Ce dernier exemple est représentatif de cette spécificité déloyale du film : ne pas aller jusqu’au bout, ne pas risquer la surenchère irrationnelle et désincarnée pourtant requise par le livre, ne pas filmer telles qu’ont été écrites par Ellis les scènes ultra-violentes, trop atroces pour être envisageables, trop démesurées pour être vraies. Harron préfère un moyen détourné et malhonnête : puisqu'il est entendu que Bateman rêve probablement à ce genre de visions agressives, se supposant serial killer pour échapper à un quotidien aliénant et déshumanisé, Harron expose ses meurtres et ses coucheries par le biais de dessins révélateurs de ses sombres hallucinations. Ce "faute de mieux" a tout d’une imposture par rapport aux fondamentaux d’Ellis et au respect du spectateur, fourvoyé dans une morne tromperie qui ne garde rien de la puissance dévastatrice du roman (laquelle ne méritait pas une telle aseptisation).

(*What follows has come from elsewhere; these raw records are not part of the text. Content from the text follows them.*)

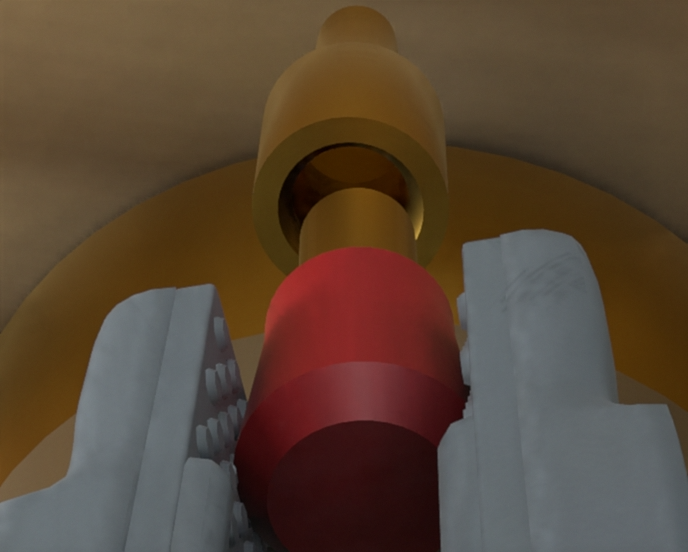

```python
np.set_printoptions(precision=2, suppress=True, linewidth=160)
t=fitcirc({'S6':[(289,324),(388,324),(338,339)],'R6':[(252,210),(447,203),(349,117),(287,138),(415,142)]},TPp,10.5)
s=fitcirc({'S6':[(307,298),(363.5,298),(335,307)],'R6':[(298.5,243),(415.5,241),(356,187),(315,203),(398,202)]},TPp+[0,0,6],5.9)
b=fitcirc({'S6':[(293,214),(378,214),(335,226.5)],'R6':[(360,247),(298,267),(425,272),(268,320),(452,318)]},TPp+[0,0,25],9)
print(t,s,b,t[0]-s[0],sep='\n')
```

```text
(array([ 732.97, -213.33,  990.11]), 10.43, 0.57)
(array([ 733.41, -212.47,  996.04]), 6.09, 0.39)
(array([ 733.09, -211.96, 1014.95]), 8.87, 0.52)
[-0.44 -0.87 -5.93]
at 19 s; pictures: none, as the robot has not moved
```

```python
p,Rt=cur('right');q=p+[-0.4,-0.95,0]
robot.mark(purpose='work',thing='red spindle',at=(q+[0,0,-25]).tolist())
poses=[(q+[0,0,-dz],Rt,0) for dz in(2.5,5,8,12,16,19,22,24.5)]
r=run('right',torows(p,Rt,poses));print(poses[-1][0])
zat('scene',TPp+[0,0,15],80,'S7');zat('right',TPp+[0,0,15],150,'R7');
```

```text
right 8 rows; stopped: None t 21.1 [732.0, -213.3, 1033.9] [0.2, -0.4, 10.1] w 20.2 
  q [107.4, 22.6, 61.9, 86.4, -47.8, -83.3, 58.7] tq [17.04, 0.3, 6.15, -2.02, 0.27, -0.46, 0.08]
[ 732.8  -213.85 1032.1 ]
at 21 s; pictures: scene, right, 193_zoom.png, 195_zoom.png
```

S’en tenant à une interprétation artificielle, plate et timide, Harron semble effrayée par l’envergure cauchemardesque et démentielle du pamphlet d’Ellis. Si les premières scènes sont réussies, fidèles au roman dans son délicieux cynisme (les cérémonies hygiéniques de Bateman, les déjeuners avec ses collègues, le rituel des cartes de visite), la suite ne s’inscrit pas dans une logique de transposition substantielle, ni même dans une quelconque relecture emblématique. Le film se regarde avec un ennui croissant et devient, pour les inconditionnels du livre, un véritable calvaire doublé d’un incommensurable gâchis.

Quelle pourrait être la meilleure adaptation d’American psycho ? Pour commencer, ne pas réduire le film à 1h30 (le livre fait plus de 500 pages), mais davantage l’étirer sur 3 heures en échafaudant une progression dans l’épouvante et dans l’obscénité. Première heure : installer les lieux, les personnages et les ambiances en insistant sur l’aspect comique et ironique clairement établit par le livre. Deuxième heure : le film devient plus dur, plus dépouillé, moins drôle, les premiers meurtres et premières scènes sexuelles apparaissent, leur côté hard et exagéré contrastant avec "l’insouciance" de l’heure précédente. Dernière heure : le film se radicalise, tirant vers l’abstraction totale, n’offrant plus qu’à un spectateur effaré une succession de scènes folles et invraisemblables (comme le sont les 150 dernières pages du livre), bains de sang, orgies, carnages schizophréniques, délires paranoïaques. Adapter American pyscho, c’est oser montrer jusqu’à l’horreur la plus abjecte (le meurtre d’un enfant, la scène du rat) la déréalité outrancière et désespérée d’un homme engloutit par un système d’une vacuité absolue.